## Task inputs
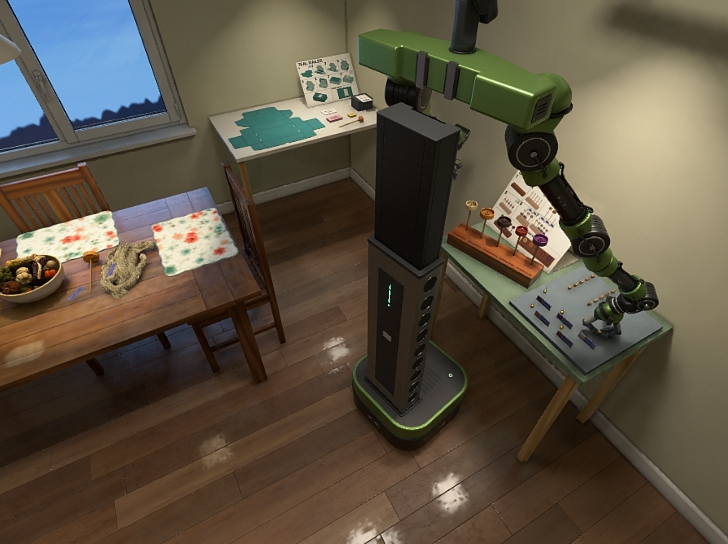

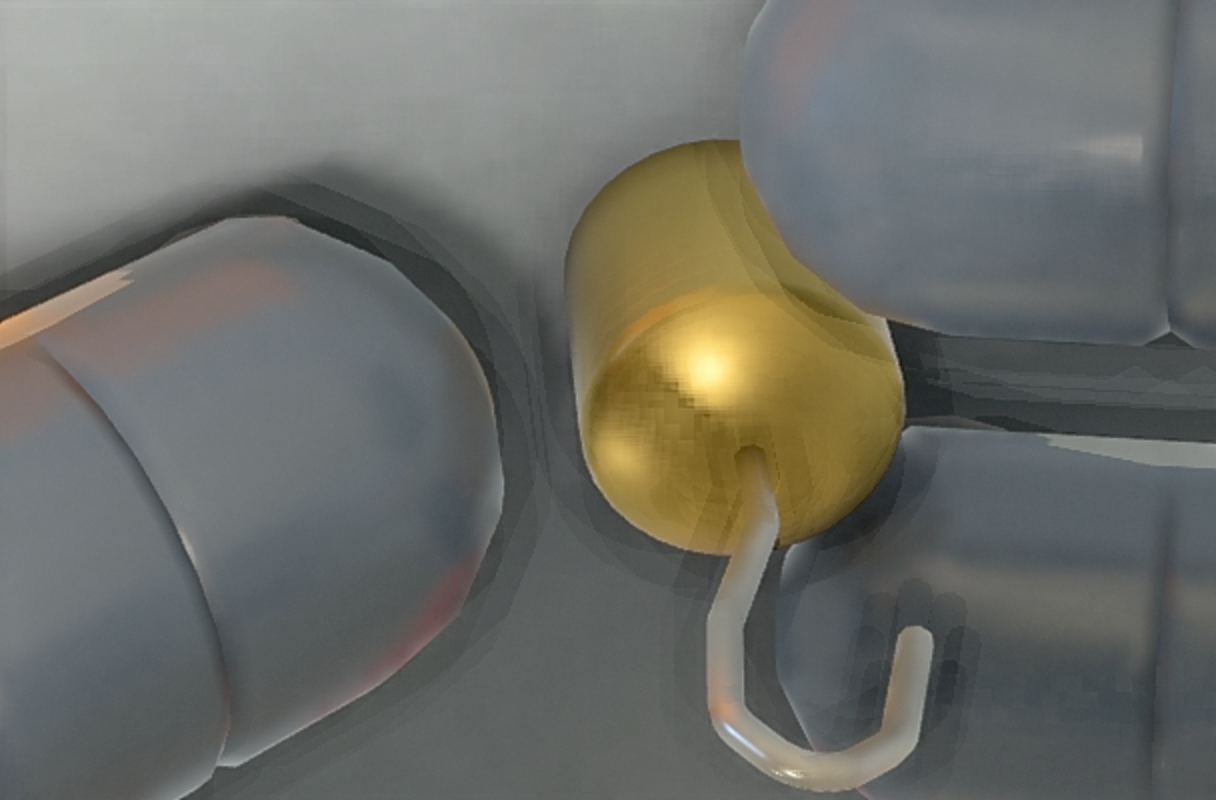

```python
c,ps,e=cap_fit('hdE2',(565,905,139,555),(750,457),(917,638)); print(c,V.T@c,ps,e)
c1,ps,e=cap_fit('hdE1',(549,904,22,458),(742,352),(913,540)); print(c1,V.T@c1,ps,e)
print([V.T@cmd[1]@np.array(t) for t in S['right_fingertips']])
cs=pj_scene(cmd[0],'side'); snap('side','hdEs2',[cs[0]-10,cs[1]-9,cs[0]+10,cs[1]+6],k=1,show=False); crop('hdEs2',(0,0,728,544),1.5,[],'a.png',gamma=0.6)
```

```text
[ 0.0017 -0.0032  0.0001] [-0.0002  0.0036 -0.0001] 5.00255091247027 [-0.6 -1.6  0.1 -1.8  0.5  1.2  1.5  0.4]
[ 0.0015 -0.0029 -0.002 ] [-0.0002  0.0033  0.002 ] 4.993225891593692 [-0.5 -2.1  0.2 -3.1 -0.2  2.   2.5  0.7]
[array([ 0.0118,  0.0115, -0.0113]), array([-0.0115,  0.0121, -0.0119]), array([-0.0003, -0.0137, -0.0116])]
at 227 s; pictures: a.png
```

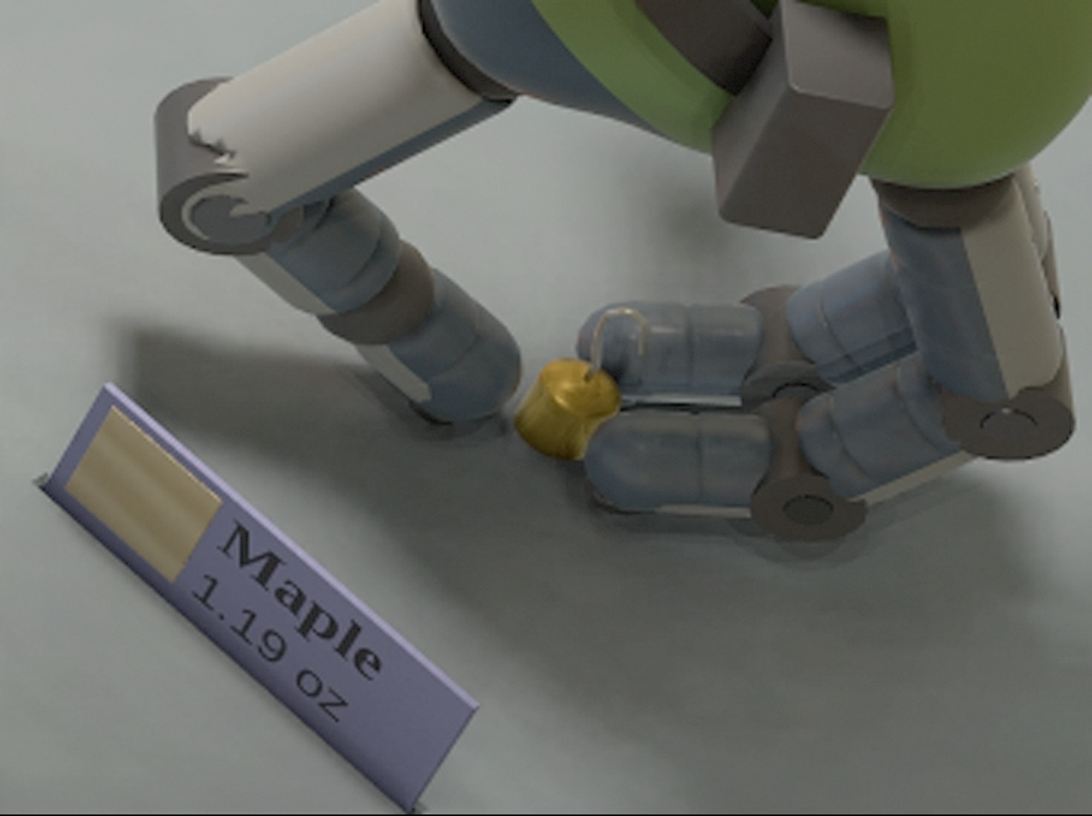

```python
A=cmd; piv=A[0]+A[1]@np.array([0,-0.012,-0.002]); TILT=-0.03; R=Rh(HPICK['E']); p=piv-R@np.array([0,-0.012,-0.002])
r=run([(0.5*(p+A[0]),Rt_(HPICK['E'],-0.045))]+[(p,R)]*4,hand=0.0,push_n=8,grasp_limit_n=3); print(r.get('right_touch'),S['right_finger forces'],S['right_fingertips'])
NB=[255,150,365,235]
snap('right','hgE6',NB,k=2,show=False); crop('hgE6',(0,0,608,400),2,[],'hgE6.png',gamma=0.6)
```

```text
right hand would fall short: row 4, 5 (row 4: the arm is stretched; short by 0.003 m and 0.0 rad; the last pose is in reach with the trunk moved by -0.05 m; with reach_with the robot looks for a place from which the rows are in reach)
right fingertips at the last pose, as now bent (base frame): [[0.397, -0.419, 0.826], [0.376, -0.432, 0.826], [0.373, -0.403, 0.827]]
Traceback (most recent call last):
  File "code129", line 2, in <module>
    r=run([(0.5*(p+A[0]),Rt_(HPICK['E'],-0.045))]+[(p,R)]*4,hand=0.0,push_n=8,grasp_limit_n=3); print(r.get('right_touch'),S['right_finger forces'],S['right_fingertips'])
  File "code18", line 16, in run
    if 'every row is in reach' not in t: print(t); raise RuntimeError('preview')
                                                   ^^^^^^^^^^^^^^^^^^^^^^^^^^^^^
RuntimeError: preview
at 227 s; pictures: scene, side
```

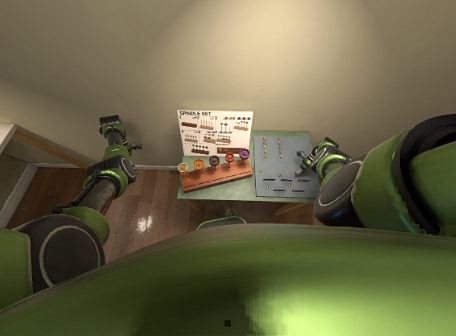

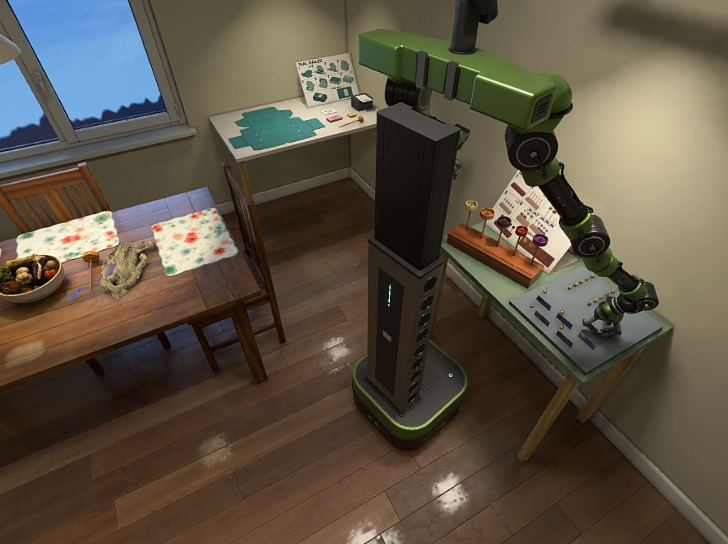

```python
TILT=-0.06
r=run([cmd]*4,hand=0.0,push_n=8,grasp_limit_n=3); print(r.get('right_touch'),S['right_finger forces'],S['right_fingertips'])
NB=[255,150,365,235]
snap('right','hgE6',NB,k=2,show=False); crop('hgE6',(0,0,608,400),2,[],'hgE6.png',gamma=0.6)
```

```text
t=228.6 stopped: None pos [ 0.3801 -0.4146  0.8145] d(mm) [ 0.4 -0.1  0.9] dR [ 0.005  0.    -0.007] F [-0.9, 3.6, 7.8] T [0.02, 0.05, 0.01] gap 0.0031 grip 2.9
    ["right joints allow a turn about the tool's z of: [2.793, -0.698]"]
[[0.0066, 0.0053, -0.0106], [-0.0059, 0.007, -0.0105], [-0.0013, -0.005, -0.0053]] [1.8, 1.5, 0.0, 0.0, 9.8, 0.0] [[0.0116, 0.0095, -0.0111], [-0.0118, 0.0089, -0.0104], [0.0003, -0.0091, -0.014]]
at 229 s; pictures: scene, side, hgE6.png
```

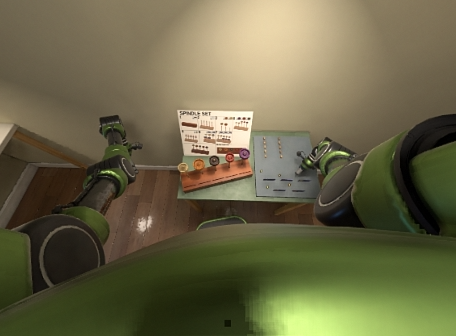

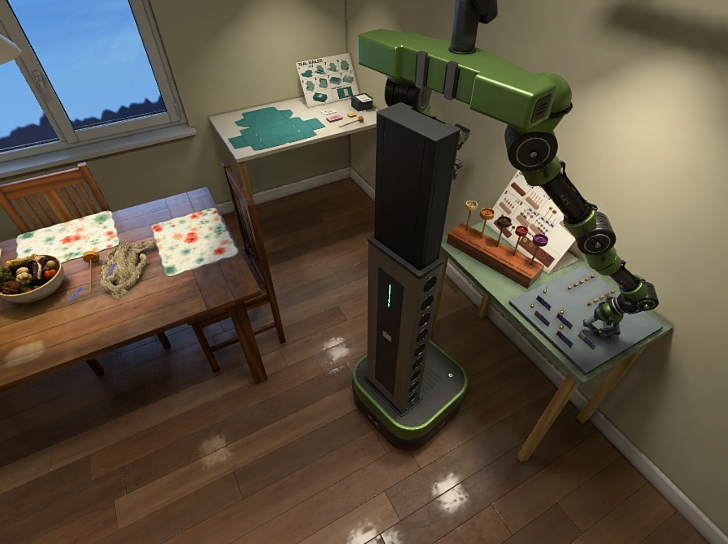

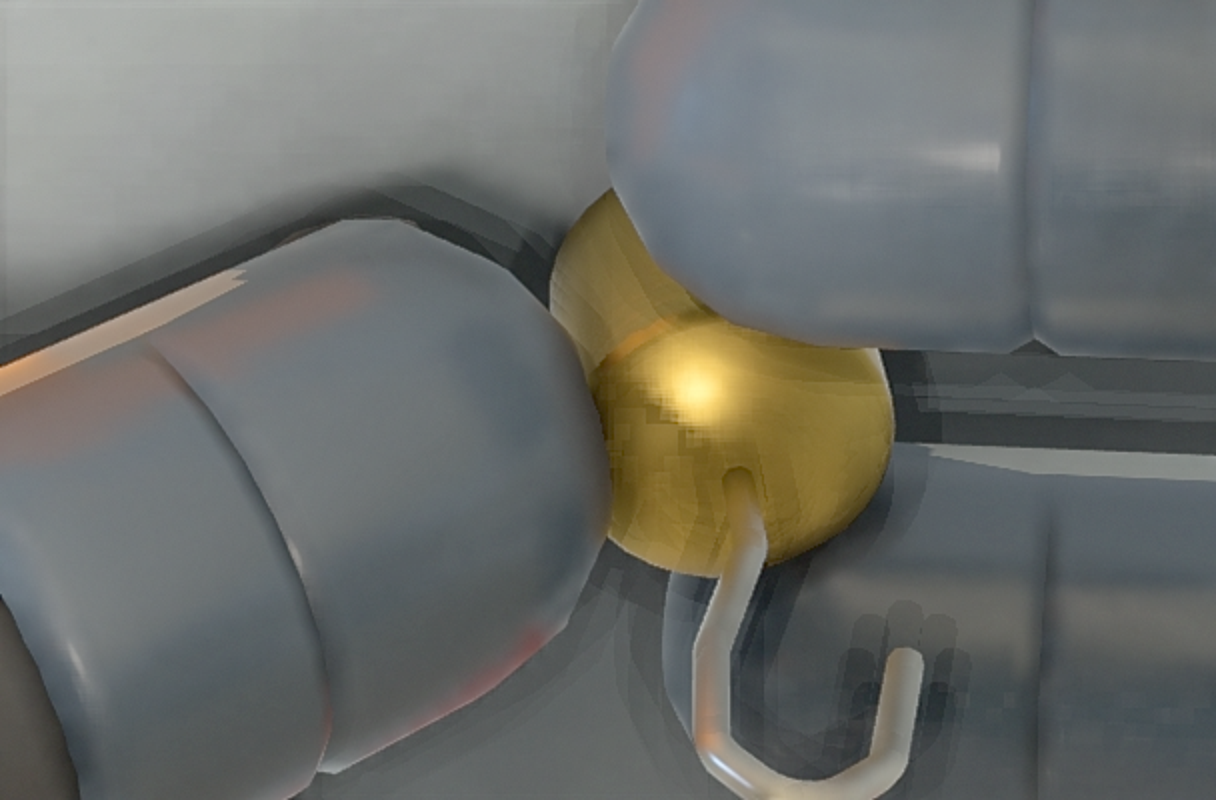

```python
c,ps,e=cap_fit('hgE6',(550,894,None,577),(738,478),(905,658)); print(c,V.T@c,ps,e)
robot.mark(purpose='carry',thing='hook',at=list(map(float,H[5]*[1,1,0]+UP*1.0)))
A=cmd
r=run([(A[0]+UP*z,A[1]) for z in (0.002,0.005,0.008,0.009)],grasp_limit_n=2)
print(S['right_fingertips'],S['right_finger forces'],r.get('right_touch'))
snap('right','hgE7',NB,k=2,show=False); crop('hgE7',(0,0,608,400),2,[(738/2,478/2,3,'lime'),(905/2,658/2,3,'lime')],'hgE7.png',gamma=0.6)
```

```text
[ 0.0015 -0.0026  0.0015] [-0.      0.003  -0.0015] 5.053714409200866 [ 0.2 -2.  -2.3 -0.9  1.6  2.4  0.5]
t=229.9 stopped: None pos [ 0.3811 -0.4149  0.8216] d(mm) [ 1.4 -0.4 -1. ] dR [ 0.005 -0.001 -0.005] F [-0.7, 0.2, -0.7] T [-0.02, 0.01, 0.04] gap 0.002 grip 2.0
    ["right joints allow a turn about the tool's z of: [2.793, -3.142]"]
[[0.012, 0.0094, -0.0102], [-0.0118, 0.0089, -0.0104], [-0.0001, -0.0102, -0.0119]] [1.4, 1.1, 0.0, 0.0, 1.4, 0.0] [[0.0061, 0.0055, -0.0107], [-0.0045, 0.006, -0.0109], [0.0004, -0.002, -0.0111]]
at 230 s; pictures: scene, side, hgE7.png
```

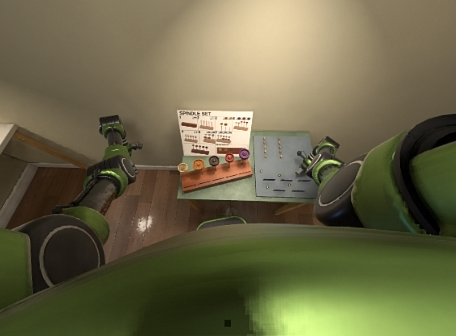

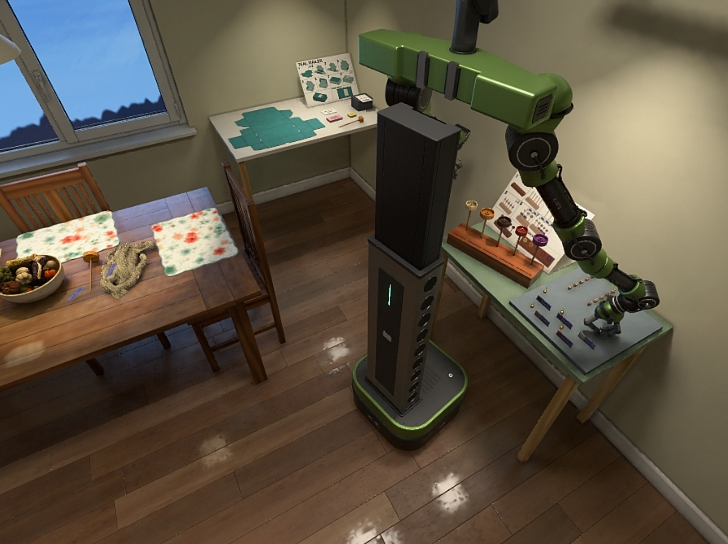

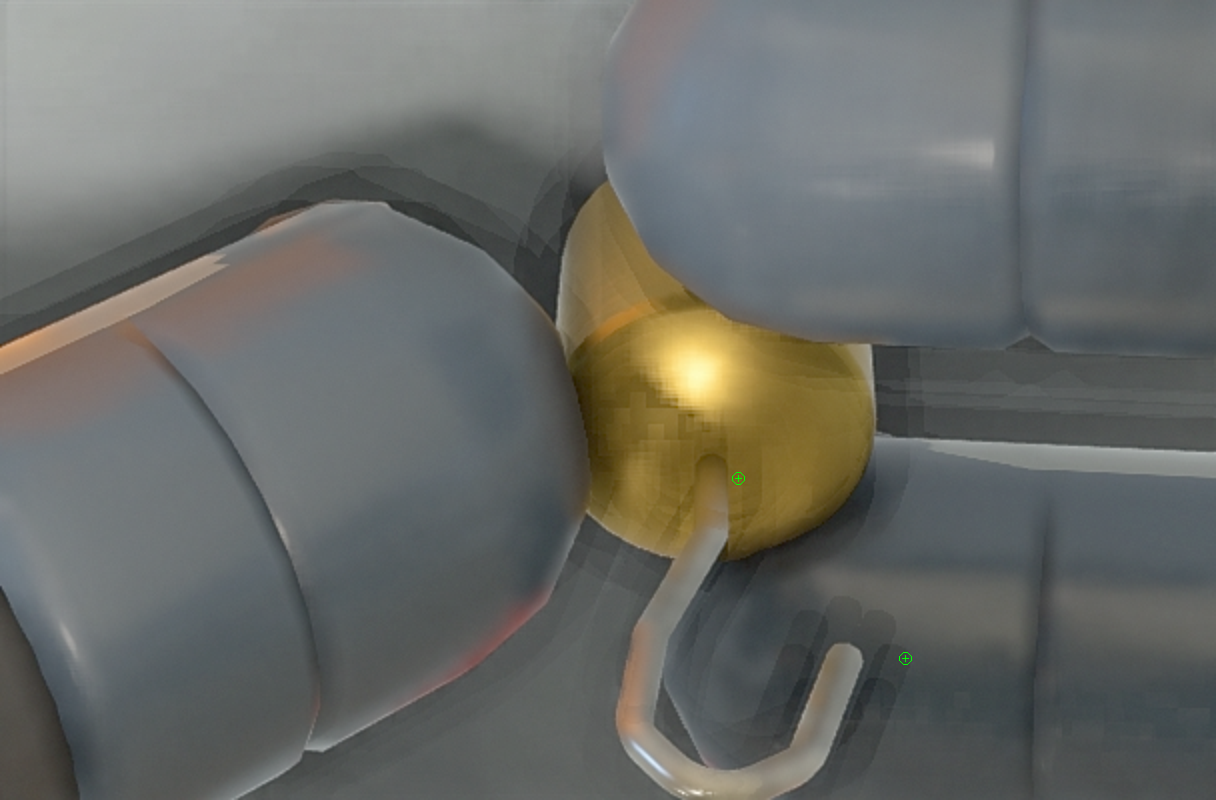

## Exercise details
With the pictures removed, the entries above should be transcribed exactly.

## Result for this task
```python
c,ps,e=cap_fit('hdE2',(565,905,139,555),(750,457),(917,638)); print(c,V.T@c,ps,e)
c1,ps,e=cap_fit('hdE1',(549,904,22,458),(742,352),(913,540)); print(c1,V.T@c1,ps,e)
print([V.T@cmd[1]@np.array(t) for t in S['right_fingertips']])
cs=pj_scene(cmd[0],'side'); snap('side','hdEs2',[cs[0]-10,cs[1]-9,cs[0]+10,cs[1]+6],k=1,show=False); crop('hdEs2',(0,0,728,544),1.5,[],'a.png',gamma=0.6)
```

```text
[ 0.0017 -0.0032  0.0001] [-0.0002  0.0036 -0.0001] 5.00255091247027 [-0.6 -1.6  0.1 -1.8  0.5  1.2  1.5  0.4]
[ 0.0015 -0.0029 -0.002 ] [-0.0002  0.0033  0.002 ] 4.993225891593692 [-0.5 -2.1  0.2 -3.1 -0.2  2.   2.5  0.7]
[array([ 0.0118,  0.0115, -0.0113]), array([-0.0115,  0.0121, -0.0119]), array([-0.0003, -0.0137, -0.0116])]
at 227 s; pictures: a.png
```


```python
A=cmd; piv=A[0]+A[1]@np.array([0,-0.012,-0.002]); TILT=-0.03; R=Rh(HPICK['E']); p=piv-R@np.array([0,-0.012,-0.002])
r=run([(0.5*(p+A[0]),Rt_(HPICK['E'],-0.045))]+[(p,R)]*4,hand=0.0,push_n=8,grasp_limit_n=3); print(r.get('right_touch'),S['right_finger forces'],S['right_fingertips'])
NB=[255,150,365,235]
snap('right','hgE6',NB,k=2,show=False); crop('hgE6',(0,0,608,400),2,[],'hgE6.png',gamma=0.6)
```

```text
right hand would fall short: row 4, 5 (row 4: the arm is stretched; short by 0.003 m and 0.0 rad; the last pose is in reach with the trunk moved by -0.05 m; with reach_with the robot looks for a place from which the rows are in reach)
right fingertips at the last pose, as now bent (base frame): [[0.397, -0.419, 0.826], [0.376, -0.432, 0.826], [0.373, -0.403, 0.827]]
Traceback (most recent call last):
  File "code129", line 2, in <module>
    r=run([(0.5*(p+A[0]),Rt_(HPICK['E'],-0.045))]+[(p,R)]*4,hand=0.0,push_n=8,grasp_limit_n=3); print(r.get('right_touch'),S['right_finger forces'],S['right_fingertips'])
  File "code18", line 16, in run
    if 'every row is in reach' not in t: print(t); raise RuntimeError('preview')
                                                   ^^^^^^^^^^^^^^^^^^^^^^^^^^^^^
RuntimeError: preview
at 227 s; pictures: scene, side
```



```python
TILT=-0.06
r=run([cmd]*4,hand=0.0,push_n=8,grasp_limit_n=3); print(r.get('right_touch'),S['right_finger forces'],S['right_fingertips'])
NB=[255,150,365,235]
snap('right','hgE6',NB,k=2,show=False); crop('hgE6',(0,0,608,400),2,[],'hgE6.png',gamma=0.6)
```

```text
t=228.6 stopped: None pos [ 0.3801 -0.4146  0.8145] d(mm) [ 0.4 -0.1  0.9] dR [ 0.005  0.    -0.007] F [-0.9, 3.6, 7.8] T [0.02, 0.05, 0.01] gap 0.0031 grip 2.9
    ["right joints allow a turn about the tool's z of: [2.793, -0.698]"]
[[0.0066, 0.0053, -0.0106], [-0.0059, 0.007, -0.0105], [-0.0013, -0.005, -0.0053]] [1.8, 1.5, 0.0, 0.0, 9.8, 0.0] [[0.0116, 0.0095, -0.0111], [-0.0118, 0.0089, -0.0104], [0.0003, -0.0091, -0.014]]
at 229 s; pictures: scene, side, hgE6.png
```




```python
c,ps,e=cap_fit('hgE6',(550,894,None,577),(738,478),(905,658)); print(c,V.T@c,ps,e)
robot.mark(purpose='carry',thing='hook',at=list(map(float,H[5]*[1,1,0]+UP*1.0)))
A=cmd
r=run([(A[0]+UP*z,A[1]) for z in (0.002,0.005,0.008,0.009)],grasp_limit_n=2)
print(S['right_fingertips'],S['right_finger forces'],r.get('right_touch'))
snap('right','hgE7',NB,k=2,show=False); crop('hgE7',(0,0,608,400),2,[(738/2,478/2,3,'lime'),(905/2,658/2,3,'lime')],'hgE7.png',gamma=0.6)
```

```text
[ 0.0015 -0.0026  0.0015] [-0.      0.003  -0.0015] 5.053714409200866 [ 0.2 -2.  -2.3 -0.9  1.6  2.4  0.5]
t=229.9 stopped: None pos [ 0.3811 -0.4149  0.8216] d(mm) [ 1.4 -0.4 -1. ] dR [ 0.005 -0.001 -0.005] F [-0.7, 0.2, -0.7] T [-0.02, 0.01, 0.04] gap 0.002 grip 2.0
    ["right joints allow a turn about the tool's z of: [2.793, -3.142]"]
[[0.012, 0.0094, -0.0102], [-0.0118, 0.0089, -0.0104], [-0.0001, -0.0102, -0.0119]] [1.4, 1.1, 0.0, 0.0, 1.4, 0.0] [[0.0061, 0.0055, -0.0107], [-0.0045, 0.006, -0.0109], [0.0004, -0.002, -0.0111]]
at 230 s; pictures: scene, side, hgE7.png
```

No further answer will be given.